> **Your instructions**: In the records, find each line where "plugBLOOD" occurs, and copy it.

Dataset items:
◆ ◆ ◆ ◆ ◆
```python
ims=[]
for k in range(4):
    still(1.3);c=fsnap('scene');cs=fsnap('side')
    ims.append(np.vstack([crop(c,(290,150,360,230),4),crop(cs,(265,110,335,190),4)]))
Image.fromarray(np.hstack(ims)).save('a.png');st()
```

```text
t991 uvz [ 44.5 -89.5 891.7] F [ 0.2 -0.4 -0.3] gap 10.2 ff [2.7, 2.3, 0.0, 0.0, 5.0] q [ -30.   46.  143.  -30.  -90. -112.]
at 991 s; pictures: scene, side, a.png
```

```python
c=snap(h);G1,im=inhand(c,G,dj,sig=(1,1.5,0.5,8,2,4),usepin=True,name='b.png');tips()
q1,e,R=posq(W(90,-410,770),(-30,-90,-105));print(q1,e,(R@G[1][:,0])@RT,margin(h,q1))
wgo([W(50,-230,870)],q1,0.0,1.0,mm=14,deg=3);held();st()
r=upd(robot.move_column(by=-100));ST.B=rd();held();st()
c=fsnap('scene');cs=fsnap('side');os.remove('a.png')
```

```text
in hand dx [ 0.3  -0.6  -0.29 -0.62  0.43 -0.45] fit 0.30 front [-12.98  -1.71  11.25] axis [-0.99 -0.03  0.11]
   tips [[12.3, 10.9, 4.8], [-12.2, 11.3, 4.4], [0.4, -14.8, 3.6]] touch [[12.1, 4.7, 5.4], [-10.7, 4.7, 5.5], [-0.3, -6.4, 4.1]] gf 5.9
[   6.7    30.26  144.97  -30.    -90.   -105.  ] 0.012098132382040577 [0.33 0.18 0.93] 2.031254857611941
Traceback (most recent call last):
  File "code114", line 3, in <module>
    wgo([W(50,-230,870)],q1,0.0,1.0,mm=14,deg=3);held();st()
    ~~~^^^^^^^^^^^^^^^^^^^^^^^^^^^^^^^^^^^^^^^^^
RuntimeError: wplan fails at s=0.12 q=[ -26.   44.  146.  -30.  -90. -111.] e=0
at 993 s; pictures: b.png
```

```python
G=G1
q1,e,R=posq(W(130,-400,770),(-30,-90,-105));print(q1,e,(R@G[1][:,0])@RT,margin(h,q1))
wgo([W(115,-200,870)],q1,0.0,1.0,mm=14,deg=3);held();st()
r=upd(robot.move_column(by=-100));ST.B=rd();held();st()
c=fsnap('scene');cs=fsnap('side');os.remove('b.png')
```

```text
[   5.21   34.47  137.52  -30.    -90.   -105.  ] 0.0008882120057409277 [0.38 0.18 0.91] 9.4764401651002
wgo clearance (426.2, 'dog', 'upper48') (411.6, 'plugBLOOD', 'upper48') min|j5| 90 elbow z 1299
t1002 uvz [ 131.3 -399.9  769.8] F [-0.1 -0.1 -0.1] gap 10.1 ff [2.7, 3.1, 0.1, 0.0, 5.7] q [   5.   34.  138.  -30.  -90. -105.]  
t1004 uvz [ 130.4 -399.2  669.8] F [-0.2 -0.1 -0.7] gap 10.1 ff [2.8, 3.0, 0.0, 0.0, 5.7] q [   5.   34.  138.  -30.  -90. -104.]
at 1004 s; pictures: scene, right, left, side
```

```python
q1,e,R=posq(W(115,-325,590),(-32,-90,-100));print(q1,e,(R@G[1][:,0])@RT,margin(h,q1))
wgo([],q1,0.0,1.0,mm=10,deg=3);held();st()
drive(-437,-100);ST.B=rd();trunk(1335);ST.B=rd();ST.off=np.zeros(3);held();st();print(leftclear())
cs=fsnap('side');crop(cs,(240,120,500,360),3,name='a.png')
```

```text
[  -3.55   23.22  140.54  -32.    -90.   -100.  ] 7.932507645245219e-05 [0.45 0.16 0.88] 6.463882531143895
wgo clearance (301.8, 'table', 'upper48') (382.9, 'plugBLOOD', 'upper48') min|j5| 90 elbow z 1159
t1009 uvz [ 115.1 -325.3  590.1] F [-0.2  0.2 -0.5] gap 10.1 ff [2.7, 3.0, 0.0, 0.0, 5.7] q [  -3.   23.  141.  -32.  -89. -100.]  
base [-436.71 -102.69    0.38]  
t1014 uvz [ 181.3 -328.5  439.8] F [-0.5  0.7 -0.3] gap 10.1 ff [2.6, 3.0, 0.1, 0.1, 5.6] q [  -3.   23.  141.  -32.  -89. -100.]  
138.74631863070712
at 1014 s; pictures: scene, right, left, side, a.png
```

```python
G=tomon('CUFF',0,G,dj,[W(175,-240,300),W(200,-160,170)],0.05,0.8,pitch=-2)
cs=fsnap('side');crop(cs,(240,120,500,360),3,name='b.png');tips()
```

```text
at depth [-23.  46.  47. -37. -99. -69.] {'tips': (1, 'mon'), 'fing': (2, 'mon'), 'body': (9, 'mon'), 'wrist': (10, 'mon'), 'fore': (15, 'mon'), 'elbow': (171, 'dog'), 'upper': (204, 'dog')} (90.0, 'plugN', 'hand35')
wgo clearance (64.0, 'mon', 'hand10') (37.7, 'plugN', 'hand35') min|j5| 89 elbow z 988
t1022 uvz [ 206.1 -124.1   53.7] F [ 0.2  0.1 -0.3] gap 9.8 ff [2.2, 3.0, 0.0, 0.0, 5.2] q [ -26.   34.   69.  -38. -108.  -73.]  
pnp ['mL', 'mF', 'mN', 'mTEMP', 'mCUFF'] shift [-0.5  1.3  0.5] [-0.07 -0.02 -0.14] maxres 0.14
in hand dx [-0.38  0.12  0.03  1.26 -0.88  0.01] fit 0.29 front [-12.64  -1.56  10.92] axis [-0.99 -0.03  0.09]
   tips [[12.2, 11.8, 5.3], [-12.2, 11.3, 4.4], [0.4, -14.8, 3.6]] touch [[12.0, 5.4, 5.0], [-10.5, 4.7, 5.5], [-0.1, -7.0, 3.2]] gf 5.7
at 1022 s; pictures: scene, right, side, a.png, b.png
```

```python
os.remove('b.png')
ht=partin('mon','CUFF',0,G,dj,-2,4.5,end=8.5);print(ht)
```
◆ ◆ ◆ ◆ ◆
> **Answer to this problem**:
wgo clearance (426.2, 'dog', 'upper48') (411.6, 'plugBLOOD', 'upper48') min|j5| 90 elbow z 1299
wgo clearance (301.8, 'table', 'upper48') (382.9, 'plugBLOOD', 'upper48') min|j5| 90 elbow z 1159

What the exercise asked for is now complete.